Children and Young People: Obesity - Question for Short Debate

Part of the debate – in the House of Lords at 7:32 pm on 17th April 2018.

Alert me about debates like this

Photo of Lord McColl of Dulwich Lord McColl of Dulwich Conservative 7:32 pm, 17th April 2018

I will not say “Speak for yourself”, but there are a lot of people who have managed stay the same weight.

The question is: how did they do it? They simply respected the various mechanisms that exist in the body for keeping the weight constant. What are they? They are very intriguing. One is to eat food that you have to chew. When you chew, the chewing muscles produce impulses that go to the brain telling it that you have had enough to eat. If that does not work and there is fat in the meal, when the fat goes through the stomach into the duodenum it releases a hormone that stops the stomach moving any further. We get a feeling of being full, so we stop eating. It is a very nice mechanism. Then, when the fat has been emulsified by the bile, the whole thing moves on and the stomach starts to move again.

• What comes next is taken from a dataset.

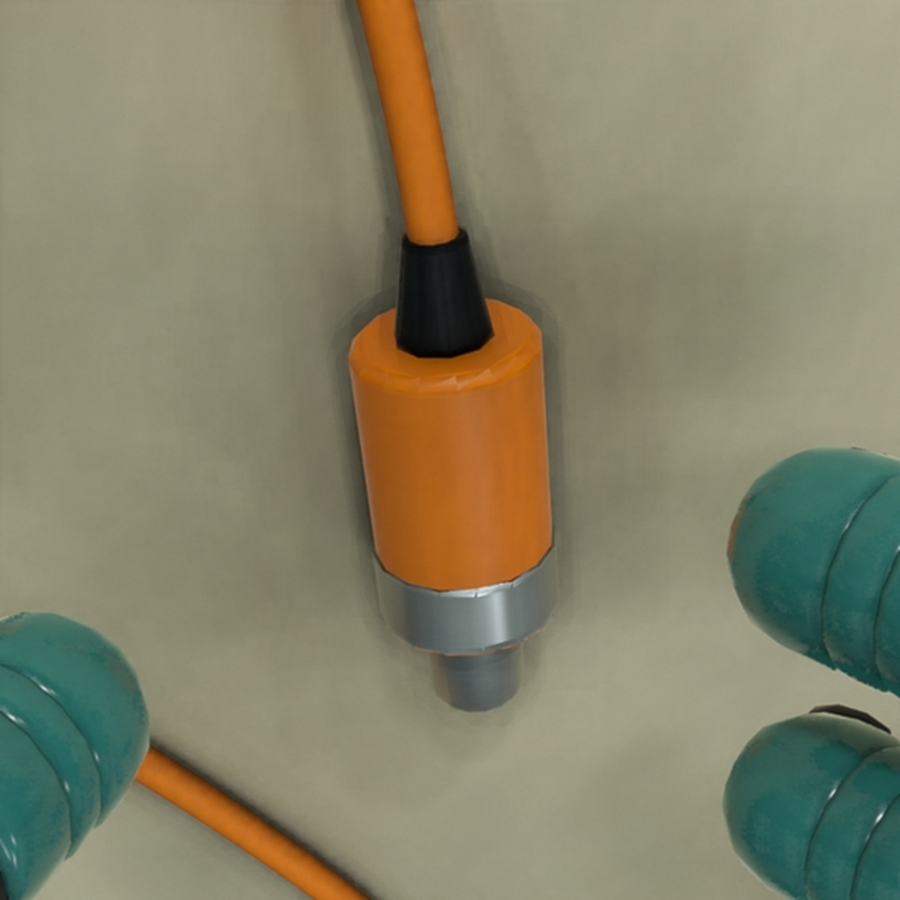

At the end of food rationing the food industry was presented with a problem. It wanted to increase the amount of food that people ate, because we were all eating just the right amount—food rationing had sorted that one out. How was it to persuade people to eat more? The simple solution is to sabotage these beautiful mechanisms for keeping the weight constant. How did the industry do that? It demonised fat and got some unscrupulous members of the academic world to produce research that just happened to confirm its view that fat was the wrong thing. Then President Eisenhower had a heart attack and they found that what blocked his arteries was atheroma. As noble Lords will know from their Greek studies, atheroma is a Greek word meaning porridge. It might be Greek porridge, but it is not Scottish porridge, that is for sure. In fact it is not porridge at all: it is a cholesterol, fatty material. So they blamed that. Fat was demonised, so we had a low-fat diet.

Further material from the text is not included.